11 Dec 2017

Andrew Smith comments on the new National Economic Crime Centre in The Times Law Brief, Bloomberg, City A.M., GIR and The Law Society Gazette

The future of the Serious Fraud Office has been secured under plans aimed at tackling economic crime, however it will have to answer to a newly created overarching body.

In an announcement, today the government said a new National Economic Crime Centre (NECC) will be set up to ’task and coordinate the response to economic crime’.

The agency, which will sit within the National Crime Agency, will have the power to directly ask the SFO to investigate suspects.

Andrew Smith commented:

On paper this is an ambitious strategy, and part of a broader drive towards increasing transparency and accountability in financial services in particular. But the recent political past is littered with such strategies. Whether the NECC can achieve its lofty ambitions is ultimately a question of funding and expertise.

It is reassuring that the Government appears to have abandoned its earlier plans to abolish the SFO. It is only right that the SFO, which has made significant progress under its outgoing director David Green QC, should continue to be tasked with investigating the worst cases of fraud, money laundering and corruption.”
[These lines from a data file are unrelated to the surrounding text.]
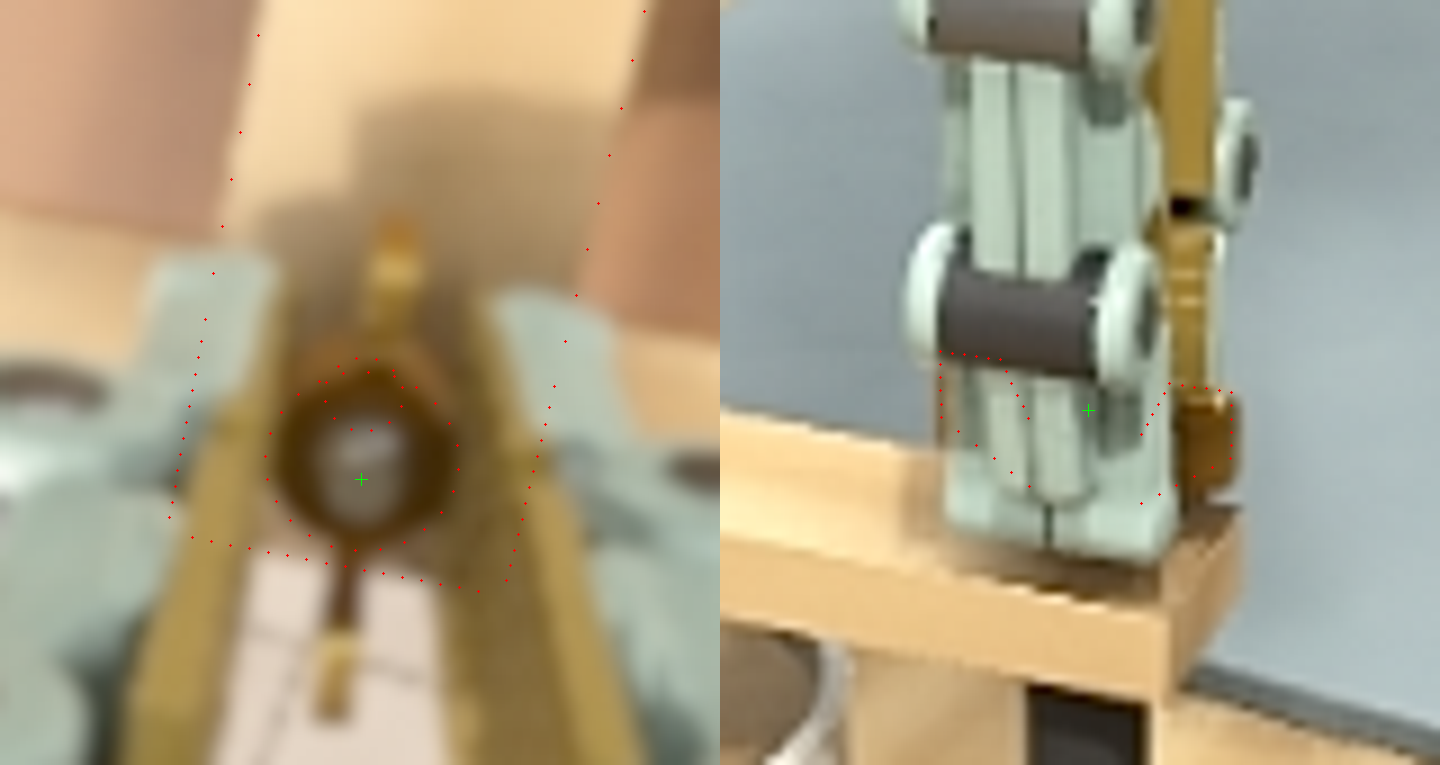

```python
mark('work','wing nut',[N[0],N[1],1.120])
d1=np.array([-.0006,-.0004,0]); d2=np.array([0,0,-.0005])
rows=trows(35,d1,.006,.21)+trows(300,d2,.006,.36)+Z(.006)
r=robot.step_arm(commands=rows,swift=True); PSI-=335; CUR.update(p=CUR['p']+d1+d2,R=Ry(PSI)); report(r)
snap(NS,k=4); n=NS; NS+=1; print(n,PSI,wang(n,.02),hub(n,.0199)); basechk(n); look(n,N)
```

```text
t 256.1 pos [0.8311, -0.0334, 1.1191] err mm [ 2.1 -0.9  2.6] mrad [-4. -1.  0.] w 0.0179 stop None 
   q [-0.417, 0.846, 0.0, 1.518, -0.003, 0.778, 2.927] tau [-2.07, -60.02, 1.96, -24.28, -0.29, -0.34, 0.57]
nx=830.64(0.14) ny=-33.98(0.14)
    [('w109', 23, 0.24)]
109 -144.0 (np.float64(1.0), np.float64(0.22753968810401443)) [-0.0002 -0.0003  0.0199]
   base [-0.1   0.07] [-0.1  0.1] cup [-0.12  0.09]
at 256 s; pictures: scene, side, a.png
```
In GIR: Andrew said that until the details of the plan are published, it is “difficult to say whether in practice this will lead to reduced independence and authority for the SFO, but it does seem to suggest a slight drift in power from the SFO to the NCA”.

Smith said the announcement could be cause for concern at the SFO. He said the agency “has made strides in the right direction under [SFO director] David Green, and it would seem counterintuitive to fail to recognise those strides” by reducing the agency’s independence.